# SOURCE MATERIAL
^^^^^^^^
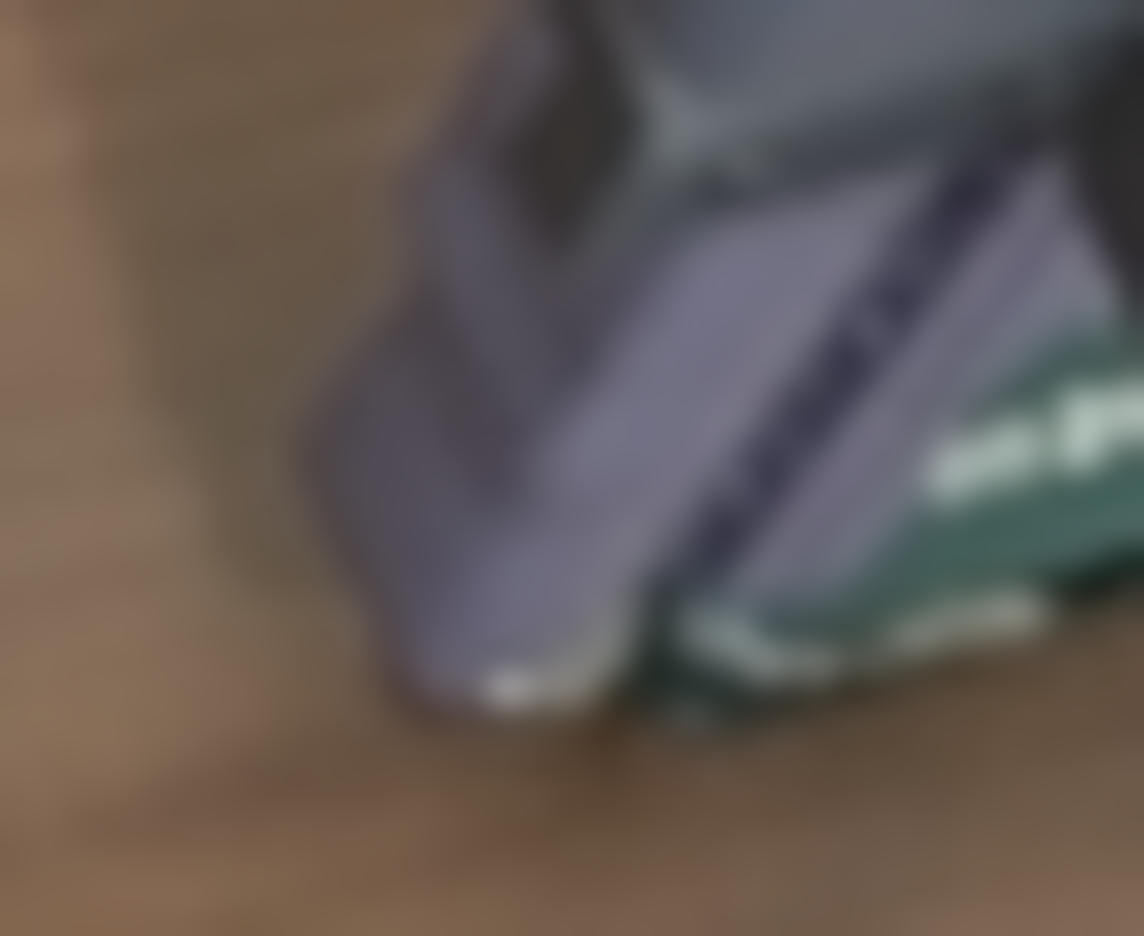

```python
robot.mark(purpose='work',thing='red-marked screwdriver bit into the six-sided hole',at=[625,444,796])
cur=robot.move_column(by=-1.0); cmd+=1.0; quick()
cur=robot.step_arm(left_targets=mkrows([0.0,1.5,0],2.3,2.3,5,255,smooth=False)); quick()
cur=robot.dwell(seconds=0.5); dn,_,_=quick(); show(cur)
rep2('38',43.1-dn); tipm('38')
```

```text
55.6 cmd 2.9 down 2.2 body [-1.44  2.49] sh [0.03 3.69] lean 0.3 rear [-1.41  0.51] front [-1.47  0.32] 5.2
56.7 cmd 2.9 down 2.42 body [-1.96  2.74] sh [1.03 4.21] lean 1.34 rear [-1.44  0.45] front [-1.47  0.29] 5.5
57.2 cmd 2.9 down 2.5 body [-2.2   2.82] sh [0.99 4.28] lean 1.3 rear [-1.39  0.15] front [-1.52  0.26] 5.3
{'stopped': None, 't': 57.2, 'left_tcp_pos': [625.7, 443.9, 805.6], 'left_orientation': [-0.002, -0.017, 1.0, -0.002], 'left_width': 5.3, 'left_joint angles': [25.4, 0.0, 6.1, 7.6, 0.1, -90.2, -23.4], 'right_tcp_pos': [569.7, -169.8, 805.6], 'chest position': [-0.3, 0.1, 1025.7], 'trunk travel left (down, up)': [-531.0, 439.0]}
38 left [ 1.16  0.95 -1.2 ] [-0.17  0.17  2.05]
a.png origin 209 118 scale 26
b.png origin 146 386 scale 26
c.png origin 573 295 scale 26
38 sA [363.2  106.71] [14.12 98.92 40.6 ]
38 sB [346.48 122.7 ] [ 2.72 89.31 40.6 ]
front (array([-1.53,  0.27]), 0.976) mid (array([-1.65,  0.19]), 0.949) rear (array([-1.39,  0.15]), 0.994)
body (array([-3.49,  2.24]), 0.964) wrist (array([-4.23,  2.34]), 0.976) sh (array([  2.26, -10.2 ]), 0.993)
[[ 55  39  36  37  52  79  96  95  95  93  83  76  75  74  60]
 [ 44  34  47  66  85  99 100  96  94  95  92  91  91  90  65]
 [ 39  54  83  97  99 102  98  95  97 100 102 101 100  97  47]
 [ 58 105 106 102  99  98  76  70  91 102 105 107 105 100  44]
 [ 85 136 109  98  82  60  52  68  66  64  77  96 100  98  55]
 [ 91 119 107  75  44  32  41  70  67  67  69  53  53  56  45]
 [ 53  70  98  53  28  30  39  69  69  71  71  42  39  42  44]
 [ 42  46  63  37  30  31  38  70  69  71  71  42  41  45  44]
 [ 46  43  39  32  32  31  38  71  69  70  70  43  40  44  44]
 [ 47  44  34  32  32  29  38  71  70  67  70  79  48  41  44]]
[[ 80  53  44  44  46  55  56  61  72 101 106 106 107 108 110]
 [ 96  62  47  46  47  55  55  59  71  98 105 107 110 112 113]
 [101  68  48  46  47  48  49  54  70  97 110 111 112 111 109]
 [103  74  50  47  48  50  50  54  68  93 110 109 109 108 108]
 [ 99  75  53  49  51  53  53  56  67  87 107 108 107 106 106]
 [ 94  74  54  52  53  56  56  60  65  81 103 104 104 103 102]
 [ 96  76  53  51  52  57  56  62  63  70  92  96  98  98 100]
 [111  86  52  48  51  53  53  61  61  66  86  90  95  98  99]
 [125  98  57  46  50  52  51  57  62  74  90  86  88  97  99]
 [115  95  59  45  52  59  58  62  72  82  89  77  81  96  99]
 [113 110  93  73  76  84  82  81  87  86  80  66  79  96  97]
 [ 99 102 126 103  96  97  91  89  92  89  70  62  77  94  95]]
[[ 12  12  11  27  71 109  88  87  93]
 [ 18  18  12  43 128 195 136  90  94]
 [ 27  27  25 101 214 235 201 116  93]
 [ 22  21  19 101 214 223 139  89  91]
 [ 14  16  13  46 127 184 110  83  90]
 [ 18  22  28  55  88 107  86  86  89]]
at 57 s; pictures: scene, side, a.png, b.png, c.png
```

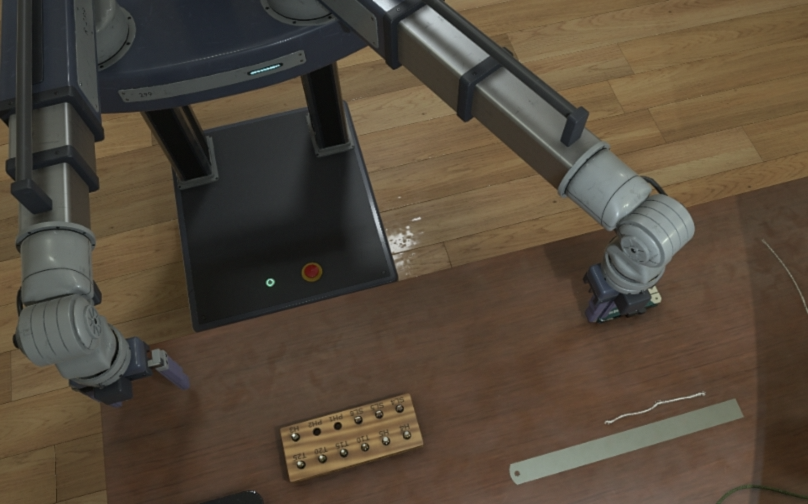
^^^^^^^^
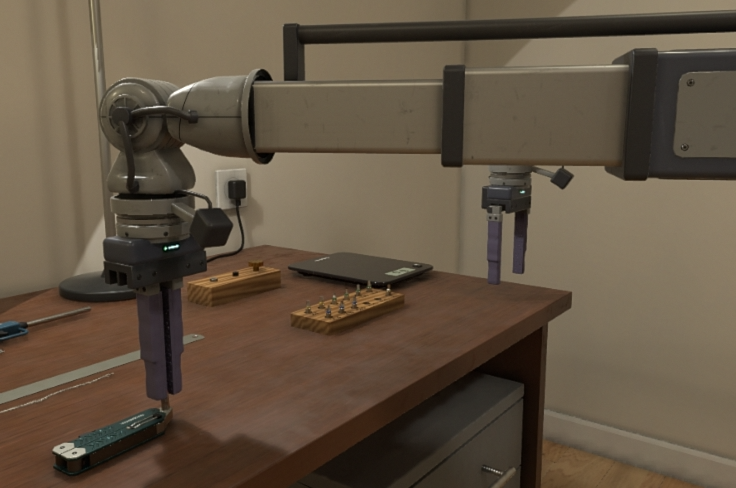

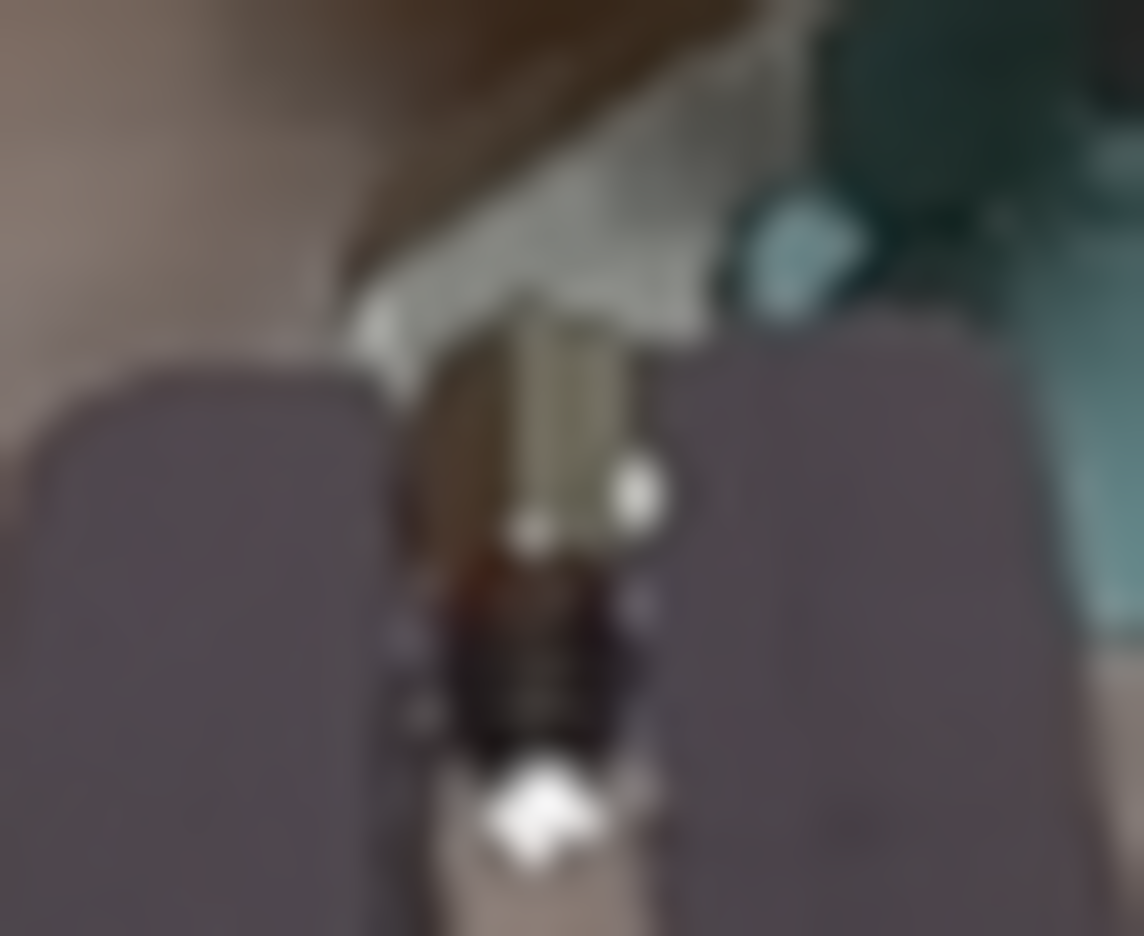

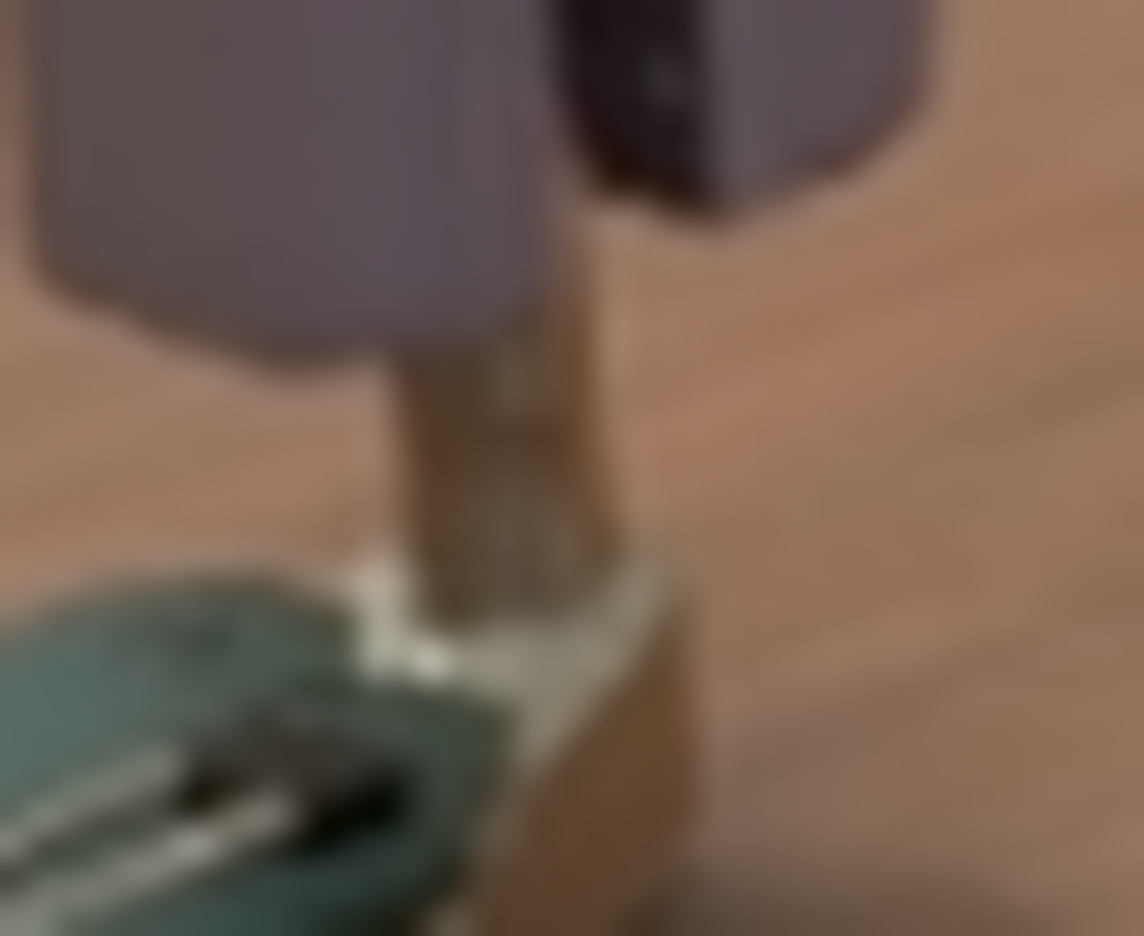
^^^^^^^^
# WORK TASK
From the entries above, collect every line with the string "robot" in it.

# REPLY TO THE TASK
robot.mark(purpose='work',thing='red-marked screwdriver bit into the six-sided hole',at=[625,444,796])
cur=robot.move_column(by=-1.0); cmd+=1.0; quick()
cur=robot.step_arm(left_targets=mkrows([0.0,1.5,0],2.3,2.3,5,255,smooth=False)); quick()
cur=robot.dwell(seconds=0.5); dn,_,_=quick(); show(cur)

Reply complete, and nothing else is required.